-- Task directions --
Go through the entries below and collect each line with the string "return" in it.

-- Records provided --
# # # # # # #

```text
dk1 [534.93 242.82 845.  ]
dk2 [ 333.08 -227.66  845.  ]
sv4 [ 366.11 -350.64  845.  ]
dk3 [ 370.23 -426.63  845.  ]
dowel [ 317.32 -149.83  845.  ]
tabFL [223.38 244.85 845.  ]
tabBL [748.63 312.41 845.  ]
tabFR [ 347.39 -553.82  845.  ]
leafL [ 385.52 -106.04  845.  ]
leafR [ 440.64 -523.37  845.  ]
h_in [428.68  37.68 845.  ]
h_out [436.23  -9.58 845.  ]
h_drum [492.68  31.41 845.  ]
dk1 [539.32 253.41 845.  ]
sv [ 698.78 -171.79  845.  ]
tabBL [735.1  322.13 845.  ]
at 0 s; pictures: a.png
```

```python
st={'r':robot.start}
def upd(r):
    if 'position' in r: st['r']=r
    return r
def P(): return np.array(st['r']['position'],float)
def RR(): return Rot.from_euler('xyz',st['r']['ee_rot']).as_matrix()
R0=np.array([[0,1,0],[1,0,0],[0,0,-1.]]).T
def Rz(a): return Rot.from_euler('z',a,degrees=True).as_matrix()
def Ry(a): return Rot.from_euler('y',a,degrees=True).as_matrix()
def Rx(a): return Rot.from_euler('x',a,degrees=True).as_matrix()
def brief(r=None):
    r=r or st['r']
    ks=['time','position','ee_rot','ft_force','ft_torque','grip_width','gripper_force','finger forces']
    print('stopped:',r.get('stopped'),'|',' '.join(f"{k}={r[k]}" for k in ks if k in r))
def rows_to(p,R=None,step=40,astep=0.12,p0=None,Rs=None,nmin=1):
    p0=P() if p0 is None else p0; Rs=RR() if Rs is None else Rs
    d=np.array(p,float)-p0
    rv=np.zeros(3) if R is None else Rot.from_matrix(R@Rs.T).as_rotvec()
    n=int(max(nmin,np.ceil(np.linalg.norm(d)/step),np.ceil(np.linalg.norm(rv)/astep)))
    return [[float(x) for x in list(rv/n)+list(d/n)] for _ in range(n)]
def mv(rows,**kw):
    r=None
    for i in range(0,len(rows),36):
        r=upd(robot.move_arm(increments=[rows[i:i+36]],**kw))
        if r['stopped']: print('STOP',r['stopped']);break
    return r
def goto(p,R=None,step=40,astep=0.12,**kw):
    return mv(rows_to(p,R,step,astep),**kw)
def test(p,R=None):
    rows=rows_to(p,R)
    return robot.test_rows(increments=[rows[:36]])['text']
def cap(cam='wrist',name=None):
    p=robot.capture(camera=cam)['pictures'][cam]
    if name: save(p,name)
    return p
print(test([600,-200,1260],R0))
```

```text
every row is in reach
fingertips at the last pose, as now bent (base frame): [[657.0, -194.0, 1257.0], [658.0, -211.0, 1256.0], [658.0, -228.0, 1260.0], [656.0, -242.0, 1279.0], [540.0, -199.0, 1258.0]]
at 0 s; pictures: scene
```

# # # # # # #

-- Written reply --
    return r
def P(): return np.array(st['r']['position'],float)
def RR(): return Rot.from_euler('xyz',st['r']['ee_rot']).as_matrix()
def Rz(a): return Rot.from_euler('z',a,degrees=True).as_matrix()
def Ry(a): return Rot.from_euler('y',a,degrees=True).as_matrix()
def Rx(a): return Rot.from_euler('x',a,degrees=True).as_matrix()
    return [[float(x) for x in list(rv/n)+list(d/n)] for _ in range(n)]
    return r
    return mv(rows_to(p,R,step,astep),**kw)
    return robot.test_rows(increments=[rows[:36]])['text']
    return p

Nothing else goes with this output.